Оговоримся: при фиксации данного различия между Лосевым и Булгаковым здесь, как и везде, нами используется своего рода «увеличительное лингвистическое стекло». В религиозно-философских контекстах, лишенных конкретных языковых наблюдений, у Булгакова можно найти утверждения, аналогичные тем, которые в данной статье описываются как «лосевские», ср., в частности, булгаковский фрагмент о том, что все «первослова» суть только смыслы, идеи, которые в естественной речи могут стать и сказуемыми, и именами[791]. Но при «подключении» лингвистического аспекта темы и одновременно при пристальном вглядывании в этот аспект со стороны булгаковский текст неизменно демонстрирует указанное различие с текстами Лосева. Так, суждение, по Булгакову, предицируется непосредственно к бытию[792], т. е. функция существительного в роли подлежащего предложения состоит в утверждении бытия данной идеи-смысла, в придании ей статуса сущего. По Лосеву же, именительный падеж существительного в роли подлежащего всегда свидетельствует лишь о том, что данный смысл берется «сам-в-себе» и «здесь и сейчас», с тем чтобы «подверстать» его к наличной коммуникативной ситуации, но не к бытию. Лосевская всеязыковая предикация со всеми ее ступенями и взаимопереходами принципиально относится не к миру сущего, а к миру «сообщаемого». Еще один выразительный в этом плане сравнительный момент: по Булгакову, не только констатация (именительный падеж), но и призывание (звательный падеж) утверждает нечто как именно «сущее»[793]. Для Лосева же, если звательный падеж и содержит в себе в отличие от простого именительного указание на «сущее», то все равно смысл этого падежа не в самом этом утверждении реальной бытийственности обозначаемого, но в факте призыва к нему, вступления с ним в коммуникативные отношения.
Вообще, «звательность», «призывание», «отклик» и аналогичные понятия не могли не быть активными во всех версиях имяславия, чьим как бы единым «лингвистическим» сверхпримером для анализа была молитва с именным обращением к Богу. Коммуникативность (прагматичность) в этом смысле как бы изначально является инвариантной чертой имяславия, но степень ее непосредственного влияния на собственно лингвистические разыскания в разных версиях была своя – от завуалированной до заостренной. Относительно меньшая напряженность коммуникативного подтекста у Булгакова, по сравнению с Лосевым, обернулась с другой стороны, как бы восстанавливая тем равновесие, гораздо более подробным и лингвистически апробированным рассмотрением в булгаковской «Философии имени» «изнаночной» стороны центрального имяславского «сверхпримера» – проблемы функционирования Имени Бога не в молитве, а в богословских или культурологических текстах, где оно не «призывается», а так или иначе описывается и обсуждается в своих собственно семантических и логических потенциях как непосредственная тема речи.

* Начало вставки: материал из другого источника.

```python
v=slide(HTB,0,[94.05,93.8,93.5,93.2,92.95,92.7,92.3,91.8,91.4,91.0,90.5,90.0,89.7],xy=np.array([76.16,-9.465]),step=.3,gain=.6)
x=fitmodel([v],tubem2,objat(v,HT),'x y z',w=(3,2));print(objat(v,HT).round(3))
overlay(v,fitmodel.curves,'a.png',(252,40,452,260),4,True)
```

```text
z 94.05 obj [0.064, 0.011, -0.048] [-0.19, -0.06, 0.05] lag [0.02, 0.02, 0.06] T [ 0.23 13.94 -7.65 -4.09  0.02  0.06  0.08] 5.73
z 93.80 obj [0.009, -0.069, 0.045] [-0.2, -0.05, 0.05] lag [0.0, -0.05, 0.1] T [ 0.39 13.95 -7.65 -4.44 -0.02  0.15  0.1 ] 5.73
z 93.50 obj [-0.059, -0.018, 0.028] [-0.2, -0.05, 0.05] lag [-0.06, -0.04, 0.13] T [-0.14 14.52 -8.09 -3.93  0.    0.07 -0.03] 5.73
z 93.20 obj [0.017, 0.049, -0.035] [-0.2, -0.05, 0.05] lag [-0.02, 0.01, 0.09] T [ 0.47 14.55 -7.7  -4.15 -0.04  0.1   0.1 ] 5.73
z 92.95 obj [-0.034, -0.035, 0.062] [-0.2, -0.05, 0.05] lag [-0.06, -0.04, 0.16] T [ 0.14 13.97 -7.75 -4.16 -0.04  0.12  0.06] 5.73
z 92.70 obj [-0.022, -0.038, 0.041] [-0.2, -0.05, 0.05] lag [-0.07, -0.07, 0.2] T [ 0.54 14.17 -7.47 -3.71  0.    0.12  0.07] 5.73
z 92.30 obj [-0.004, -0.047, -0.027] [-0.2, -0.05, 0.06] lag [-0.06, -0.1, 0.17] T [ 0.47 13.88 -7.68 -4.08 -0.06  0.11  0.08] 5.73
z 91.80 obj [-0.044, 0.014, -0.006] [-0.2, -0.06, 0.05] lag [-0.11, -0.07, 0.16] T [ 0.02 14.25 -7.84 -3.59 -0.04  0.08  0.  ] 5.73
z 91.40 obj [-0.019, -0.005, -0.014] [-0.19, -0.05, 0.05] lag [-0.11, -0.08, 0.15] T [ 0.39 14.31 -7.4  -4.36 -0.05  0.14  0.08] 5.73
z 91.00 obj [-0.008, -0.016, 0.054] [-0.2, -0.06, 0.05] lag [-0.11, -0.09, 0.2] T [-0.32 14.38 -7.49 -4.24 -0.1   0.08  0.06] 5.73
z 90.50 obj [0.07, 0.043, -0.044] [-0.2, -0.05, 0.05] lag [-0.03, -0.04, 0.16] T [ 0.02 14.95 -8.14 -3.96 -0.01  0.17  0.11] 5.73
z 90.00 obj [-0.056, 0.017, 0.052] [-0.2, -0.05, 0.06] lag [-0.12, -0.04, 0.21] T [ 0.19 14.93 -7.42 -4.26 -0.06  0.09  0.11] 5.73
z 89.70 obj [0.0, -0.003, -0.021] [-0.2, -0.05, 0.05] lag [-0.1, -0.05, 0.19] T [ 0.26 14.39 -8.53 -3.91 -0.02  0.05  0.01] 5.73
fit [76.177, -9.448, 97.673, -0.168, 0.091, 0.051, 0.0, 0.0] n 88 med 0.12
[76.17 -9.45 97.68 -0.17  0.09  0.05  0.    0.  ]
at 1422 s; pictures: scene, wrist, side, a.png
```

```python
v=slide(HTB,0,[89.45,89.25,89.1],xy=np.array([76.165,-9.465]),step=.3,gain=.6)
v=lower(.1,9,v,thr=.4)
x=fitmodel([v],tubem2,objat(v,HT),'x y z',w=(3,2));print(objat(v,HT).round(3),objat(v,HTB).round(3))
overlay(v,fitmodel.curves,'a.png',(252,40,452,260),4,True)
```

Описываемое различие между Лосевым и Булгаковым в понимании связи речи с онтологией имеет многочисленные «отростки» в различных, в том числе и в уже затрагиваемых нами ранее, смысловых направлениях. Так, булгаковский тезис о придании смыслу посредством речевой предикации статуса сущего имманентно предполагает, что все такого рода «обытийствованные» точки, поданные под онтологическим акцентом, могут в речи уже не только описываться, но изображаться. Отсюда и естественность для булгаковского текста такого рода формулировок: «Язык всегда рисует. Он всегда есть поэтическое творчество, творимая в слове картина мира»[794]. Исходя, таким образом, с одной стороны, как и Лосев, из понимания платоновской идеи как «первослова» и совместно с Лосевым противостоя в этом смысле Флоренскому, понимавшему эту сферу как «лик» или «образ», Булгаков, с другой стороны, на стадии «естественного» языка, «рисующего» с его точки зрения картину мира, сближается с Флоренским. Лосев, как это специально было рассмотрено выше, понимал образность принципиально иначе, и единственным пунктом сближения его здесь с Булгаковым и Флоренским была сфера особого – мифологического – типа речи.